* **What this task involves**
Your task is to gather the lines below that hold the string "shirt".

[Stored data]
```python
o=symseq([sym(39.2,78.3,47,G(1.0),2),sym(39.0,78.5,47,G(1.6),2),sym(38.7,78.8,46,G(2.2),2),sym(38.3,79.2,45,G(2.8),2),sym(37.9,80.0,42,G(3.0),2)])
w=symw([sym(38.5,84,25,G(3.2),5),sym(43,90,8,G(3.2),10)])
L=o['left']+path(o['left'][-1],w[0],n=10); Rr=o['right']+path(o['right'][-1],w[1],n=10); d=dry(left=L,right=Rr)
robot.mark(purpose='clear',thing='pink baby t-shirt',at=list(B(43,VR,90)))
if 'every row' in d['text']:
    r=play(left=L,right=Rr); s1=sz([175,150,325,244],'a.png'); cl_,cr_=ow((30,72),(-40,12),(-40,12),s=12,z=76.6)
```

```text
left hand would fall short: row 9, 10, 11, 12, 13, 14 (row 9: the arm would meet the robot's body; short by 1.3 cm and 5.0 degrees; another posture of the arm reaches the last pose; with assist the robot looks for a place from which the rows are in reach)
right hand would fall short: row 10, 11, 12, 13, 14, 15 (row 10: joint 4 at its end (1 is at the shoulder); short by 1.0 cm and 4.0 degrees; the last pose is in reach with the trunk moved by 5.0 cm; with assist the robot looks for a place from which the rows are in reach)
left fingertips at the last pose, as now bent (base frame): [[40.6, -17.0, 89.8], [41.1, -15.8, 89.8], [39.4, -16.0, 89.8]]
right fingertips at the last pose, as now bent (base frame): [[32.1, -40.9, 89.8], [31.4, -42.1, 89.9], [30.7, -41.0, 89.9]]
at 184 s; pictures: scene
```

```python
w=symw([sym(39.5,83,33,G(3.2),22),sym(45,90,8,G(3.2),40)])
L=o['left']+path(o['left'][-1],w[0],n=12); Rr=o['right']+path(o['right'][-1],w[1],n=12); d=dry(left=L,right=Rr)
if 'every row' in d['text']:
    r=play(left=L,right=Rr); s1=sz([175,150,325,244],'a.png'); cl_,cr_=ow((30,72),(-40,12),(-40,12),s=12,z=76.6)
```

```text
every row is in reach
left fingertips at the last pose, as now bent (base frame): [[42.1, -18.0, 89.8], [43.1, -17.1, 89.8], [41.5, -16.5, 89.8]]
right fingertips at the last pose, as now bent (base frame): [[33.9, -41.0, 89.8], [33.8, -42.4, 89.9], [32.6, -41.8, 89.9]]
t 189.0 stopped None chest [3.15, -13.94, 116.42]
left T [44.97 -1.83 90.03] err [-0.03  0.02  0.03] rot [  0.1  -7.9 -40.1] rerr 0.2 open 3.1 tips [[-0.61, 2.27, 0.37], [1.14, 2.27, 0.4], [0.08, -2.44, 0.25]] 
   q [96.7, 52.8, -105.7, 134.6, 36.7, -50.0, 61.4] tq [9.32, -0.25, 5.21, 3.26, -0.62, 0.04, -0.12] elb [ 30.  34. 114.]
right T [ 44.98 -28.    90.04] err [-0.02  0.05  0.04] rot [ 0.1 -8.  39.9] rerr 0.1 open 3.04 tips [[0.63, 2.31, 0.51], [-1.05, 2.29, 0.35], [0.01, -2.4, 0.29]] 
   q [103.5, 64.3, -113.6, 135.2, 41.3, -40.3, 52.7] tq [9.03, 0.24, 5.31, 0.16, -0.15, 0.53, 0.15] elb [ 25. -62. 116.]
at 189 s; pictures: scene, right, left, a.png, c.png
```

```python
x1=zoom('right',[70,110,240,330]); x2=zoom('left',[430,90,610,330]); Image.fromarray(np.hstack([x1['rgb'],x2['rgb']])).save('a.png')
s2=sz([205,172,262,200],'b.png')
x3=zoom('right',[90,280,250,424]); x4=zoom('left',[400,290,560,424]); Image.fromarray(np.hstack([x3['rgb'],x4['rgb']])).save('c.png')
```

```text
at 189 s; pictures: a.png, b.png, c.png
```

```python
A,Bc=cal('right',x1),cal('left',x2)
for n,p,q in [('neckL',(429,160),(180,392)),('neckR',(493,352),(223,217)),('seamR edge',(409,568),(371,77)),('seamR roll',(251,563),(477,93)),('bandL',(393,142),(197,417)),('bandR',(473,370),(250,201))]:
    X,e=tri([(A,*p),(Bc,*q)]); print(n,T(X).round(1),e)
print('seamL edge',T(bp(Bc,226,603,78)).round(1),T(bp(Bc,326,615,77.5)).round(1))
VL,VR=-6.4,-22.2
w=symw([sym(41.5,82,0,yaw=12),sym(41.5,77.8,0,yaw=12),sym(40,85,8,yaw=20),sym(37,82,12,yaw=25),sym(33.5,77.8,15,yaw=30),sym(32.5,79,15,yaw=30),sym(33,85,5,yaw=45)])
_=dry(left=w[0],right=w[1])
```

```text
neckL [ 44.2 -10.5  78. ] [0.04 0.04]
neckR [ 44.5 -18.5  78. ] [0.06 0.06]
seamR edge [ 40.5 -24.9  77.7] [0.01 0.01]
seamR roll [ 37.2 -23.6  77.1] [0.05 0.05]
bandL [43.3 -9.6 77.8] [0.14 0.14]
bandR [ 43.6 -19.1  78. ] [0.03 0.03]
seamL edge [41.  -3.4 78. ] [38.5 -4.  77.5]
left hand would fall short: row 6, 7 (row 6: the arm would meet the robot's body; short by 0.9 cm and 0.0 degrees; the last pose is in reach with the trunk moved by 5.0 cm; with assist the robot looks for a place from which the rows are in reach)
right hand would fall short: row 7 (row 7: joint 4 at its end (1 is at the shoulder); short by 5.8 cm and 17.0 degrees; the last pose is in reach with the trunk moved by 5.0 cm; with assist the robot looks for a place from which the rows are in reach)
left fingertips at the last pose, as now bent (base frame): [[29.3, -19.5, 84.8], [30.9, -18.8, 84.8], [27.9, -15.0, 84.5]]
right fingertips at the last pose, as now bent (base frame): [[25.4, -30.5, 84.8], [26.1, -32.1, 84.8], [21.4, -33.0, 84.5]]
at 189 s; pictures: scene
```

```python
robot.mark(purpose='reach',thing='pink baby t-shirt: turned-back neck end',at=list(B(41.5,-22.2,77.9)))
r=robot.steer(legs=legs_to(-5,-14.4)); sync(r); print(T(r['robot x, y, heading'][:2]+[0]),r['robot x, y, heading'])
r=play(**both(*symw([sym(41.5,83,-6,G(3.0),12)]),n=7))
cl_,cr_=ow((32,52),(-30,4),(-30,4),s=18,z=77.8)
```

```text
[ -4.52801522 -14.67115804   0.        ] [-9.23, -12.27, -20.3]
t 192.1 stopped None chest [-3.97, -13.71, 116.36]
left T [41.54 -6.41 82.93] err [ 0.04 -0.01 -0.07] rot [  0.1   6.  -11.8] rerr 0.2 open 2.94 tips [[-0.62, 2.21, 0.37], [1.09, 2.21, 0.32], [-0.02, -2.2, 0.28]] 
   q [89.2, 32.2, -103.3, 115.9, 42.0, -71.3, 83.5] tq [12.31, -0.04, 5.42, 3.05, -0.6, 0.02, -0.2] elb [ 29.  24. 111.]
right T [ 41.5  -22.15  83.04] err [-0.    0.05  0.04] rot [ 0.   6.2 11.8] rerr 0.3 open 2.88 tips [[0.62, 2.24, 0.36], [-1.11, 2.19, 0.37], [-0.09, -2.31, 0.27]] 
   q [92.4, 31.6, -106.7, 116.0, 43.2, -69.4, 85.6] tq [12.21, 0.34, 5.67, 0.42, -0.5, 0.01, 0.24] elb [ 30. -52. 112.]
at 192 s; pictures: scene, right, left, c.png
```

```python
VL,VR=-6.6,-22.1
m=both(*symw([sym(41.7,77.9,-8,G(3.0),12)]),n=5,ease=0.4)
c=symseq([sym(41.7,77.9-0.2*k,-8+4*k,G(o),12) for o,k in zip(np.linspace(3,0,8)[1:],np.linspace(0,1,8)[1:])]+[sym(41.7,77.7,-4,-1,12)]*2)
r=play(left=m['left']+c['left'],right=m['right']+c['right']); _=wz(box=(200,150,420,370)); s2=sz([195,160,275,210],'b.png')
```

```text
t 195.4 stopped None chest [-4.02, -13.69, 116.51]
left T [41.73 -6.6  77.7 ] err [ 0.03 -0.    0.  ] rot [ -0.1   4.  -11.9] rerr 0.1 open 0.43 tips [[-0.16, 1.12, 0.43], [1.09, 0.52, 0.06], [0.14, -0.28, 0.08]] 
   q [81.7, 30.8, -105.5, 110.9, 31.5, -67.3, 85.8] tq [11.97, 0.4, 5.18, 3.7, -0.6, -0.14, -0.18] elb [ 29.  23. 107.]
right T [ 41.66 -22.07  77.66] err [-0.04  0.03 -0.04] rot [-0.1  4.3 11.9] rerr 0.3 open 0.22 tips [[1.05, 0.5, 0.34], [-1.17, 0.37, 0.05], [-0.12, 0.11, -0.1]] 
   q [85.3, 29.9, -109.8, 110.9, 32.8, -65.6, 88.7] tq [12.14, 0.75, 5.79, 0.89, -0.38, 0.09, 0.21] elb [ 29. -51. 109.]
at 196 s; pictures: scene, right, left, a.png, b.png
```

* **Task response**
robot.mark(purpose='clear',thing='pink baby t-shirt',at=list(B(43,VR,90)))
robot.mark(purpose='reach',thing='pink baby t-shirt: turned-back neck end',at=list(B(41.5,-22.2,77.9)))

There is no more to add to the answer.